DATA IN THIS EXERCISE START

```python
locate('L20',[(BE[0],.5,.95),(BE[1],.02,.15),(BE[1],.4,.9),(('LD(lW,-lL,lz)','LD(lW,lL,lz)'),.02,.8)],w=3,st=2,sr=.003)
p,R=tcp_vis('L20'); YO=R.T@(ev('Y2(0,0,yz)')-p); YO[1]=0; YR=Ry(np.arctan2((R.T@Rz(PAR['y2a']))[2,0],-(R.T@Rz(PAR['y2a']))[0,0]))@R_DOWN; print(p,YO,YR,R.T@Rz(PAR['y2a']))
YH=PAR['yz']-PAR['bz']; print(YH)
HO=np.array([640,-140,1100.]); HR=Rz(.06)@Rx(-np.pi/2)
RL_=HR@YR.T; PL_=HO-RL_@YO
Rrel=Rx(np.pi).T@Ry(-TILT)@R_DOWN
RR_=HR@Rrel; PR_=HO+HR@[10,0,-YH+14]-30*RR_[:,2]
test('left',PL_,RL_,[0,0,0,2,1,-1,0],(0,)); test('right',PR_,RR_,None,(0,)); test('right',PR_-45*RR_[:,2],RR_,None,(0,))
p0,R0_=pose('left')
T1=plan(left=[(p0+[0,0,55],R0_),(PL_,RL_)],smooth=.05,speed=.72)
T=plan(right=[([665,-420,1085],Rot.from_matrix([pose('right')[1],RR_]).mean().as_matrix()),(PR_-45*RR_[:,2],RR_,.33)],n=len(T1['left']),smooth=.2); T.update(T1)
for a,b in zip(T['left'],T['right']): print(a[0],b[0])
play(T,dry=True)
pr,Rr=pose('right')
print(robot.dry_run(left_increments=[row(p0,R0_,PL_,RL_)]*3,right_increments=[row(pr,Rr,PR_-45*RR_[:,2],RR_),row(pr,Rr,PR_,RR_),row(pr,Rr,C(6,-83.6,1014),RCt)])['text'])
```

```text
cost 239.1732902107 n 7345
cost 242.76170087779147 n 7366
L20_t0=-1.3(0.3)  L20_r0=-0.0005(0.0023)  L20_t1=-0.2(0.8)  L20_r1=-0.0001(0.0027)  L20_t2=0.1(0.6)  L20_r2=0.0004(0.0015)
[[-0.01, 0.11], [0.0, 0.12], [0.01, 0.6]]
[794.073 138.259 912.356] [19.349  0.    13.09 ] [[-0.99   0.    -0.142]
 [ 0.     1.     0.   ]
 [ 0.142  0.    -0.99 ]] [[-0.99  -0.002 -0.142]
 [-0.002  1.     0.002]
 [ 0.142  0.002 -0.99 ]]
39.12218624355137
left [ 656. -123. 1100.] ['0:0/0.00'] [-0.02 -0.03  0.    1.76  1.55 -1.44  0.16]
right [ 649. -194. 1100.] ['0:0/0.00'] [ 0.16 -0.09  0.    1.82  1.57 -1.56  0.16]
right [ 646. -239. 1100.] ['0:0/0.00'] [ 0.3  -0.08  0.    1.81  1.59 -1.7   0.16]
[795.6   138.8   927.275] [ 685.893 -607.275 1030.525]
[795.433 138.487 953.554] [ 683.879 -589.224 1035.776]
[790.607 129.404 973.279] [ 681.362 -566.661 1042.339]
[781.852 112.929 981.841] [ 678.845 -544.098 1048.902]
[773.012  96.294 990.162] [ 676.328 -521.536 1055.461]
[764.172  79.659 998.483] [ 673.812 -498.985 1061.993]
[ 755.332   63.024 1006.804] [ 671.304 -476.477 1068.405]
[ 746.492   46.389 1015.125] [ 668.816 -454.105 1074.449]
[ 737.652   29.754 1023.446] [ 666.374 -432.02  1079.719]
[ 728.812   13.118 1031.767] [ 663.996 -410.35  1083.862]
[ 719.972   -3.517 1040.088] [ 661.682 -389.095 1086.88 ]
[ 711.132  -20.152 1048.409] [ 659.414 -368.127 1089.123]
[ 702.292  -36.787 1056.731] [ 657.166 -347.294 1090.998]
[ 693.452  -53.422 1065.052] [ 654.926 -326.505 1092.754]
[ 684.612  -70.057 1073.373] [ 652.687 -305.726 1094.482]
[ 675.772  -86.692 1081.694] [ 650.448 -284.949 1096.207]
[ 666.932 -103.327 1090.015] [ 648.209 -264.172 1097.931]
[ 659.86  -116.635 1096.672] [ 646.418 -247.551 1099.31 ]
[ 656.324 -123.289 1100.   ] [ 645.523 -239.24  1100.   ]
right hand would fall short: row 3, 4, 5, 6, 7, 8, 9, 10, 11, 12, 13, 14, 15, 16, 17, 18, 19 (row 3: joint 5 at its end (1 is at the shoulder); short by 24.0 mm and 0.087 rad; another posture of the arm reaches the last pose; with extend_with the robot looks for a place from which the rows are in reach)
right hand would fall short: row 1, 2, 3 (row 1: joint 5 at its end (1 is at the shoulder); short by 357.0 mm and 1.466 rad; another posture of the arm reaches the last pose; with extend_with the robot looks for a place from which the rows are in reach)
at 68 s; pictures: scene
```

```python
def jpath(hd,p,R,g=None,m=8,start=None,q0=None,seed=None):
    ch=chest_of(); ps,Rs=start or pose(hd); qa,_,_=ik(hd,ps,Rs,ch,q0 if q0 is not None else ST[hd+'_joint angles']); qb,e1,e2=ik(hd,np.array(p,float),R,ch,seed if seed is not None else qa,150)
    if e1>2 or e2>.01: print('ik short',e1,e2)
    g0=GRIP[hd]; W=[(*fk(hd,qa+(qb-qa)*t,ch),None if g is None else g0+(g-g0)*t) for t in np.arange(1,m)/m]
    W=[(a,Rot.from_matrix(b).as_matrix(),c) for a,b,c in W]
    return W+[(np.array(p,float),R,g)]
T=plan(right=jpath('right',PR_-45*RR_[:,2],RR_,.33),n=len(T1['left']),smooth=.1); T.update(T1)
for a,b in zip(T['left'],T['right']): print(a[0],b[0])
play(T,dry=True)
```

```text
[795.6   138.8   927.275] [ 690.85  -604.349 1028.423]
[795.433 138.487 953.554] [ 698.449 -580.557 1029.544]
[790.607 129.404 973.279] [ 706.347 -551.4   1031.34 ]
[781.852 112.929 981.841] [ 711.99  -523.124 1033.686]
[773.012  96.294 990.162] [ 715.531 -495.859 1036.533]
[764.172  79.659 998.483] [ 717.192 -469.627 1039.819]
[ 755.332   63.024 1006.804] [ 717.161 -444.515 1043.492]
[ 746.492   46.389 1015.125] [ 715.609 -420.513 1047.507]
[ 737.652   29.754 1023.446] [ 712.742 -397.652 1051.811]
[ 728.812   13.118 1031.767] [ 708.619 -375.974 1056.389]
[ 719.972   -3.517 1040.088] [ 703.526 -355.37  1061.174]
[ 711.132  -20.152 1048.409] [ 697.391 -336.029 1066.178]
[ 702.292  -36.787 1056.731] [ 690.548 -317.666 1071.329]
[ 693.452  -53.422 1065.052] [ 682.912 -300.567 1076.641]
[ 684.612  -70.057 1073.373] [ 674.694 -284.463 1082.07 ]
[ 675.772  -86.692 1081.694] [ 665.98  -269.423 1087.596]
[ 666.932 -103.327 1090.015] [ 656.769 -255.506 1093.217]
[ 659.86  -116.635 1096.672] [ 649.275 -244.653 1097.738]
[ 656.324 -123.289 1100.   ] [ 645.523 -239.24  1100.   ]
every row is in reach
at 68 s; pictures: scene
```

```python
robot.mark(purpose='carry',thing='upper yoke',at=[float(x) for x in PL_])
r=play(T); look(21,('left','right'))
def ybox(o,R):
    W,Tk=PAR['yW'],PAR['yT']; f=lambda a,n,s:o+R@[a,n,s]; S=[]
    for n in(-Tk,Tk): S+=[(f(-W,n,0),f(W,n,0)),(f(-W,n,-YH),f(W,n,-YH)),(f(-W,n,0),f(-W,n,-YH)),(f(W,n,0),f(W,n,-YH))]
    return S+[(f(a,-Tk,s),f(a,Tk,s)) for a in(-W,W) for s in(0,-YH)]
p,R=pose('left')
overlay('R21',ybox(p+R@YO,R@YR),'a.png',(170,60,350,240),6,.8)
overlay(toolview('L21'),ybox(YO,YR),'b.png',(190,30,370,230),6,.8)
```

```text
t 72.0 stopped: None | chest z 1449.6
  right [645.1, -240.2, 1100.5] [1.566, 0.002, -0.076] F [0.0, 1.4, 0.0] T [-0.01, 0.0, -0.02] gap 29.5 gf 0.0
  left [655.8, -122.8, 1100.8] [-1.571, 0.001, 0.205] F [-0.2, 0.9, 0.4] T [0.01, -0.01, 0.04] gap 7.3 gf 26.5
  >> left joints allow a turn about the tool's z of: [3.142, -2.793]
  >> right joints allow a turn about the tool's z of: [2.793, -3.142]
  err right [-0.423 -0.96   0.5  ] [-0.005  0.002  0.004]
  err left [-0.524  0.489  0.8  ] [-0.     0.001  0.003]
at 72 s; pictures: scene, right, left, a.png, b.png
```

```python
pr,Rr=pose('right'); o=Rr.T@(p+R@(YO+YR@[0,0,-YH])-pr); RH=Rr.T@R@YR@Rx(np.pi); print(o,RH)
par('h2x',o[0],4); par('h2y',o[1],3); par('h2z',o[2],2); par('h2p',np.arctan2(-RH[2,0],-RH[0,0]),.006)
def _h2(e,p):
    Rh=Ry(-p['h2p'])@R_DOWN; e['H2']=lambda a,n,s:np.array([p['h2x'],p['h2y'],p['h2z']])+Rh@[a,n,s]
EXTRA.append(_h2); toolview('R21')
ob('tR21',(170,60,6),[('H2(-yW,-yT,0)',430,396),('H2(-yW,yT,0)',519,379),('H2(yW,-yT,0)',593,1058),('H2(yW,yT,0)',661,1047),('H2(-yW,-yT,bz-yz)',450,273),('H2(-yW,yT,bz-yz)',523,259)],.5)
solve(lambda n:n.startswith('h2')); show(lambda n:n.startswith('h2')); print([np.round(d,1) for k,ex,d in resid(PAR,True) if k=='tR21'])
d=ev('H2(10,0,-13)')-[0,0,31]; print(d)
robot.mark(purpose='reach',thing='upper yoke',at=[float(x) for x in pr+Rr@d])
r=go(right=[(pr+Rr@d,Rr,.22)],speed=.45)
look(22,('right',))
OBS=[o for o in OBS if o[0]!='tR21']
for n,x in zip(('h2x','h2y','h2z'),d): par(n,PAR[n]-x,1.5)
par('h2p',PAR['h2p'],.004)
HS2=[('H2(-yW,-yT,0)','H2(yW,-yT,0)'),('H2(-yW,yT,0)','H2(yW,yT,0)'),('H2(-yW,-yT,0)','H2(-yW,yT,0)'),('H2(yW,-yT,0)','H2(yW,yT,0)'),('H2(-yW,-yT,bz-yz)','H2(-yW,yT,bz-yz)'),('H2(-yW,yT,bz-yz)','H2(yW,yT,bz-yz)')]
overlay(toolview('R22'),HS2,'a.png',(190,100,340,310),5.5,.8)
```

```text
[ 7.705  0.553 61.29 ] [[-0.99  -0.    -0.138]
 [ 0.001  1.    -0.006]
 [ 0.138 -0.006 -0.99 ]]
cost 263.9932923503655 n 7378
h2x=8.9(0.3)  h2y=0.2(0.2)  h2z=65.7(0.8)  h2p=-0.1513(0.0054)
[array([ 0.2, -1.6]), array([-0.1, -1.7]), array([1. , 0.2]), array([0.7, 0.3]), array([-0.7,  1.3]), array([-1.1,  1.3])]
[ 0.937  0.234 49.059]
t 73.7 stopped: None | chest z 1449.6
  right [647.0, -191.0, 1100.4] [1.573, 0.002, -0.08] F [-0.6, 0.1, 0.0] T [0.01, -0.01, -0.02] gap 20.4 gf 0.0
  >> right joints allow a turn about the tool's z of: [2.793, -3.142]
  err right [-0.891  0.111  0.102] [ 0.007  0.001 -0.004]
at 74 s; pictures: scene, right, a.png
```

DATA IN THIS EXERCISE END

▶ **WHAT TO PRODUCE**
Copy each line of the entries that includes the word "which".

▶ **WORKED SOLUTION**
right hand would fall short: row 3, 4, 5, 6, 7, 8, 9, 10, 11, 12, 13, 14, 15, 16, 17, 18, 19 (row 3: joint 5 at its end (1 is at the shoulder); short by 24.0 mm and 0.087 rad; another posture of the arm reaches the last pose; with extend_with the robot looks for a place from which the rows are in reach)
right hand would fall short: row 1, 2, 3 (row 1: joint 5 at its end (1 is at the shoulder); short by 357.0 mm and 1.466 rad; another posture of the arm reaches the last pose; with extend_with the robot looks for a place from which the rows are in reach)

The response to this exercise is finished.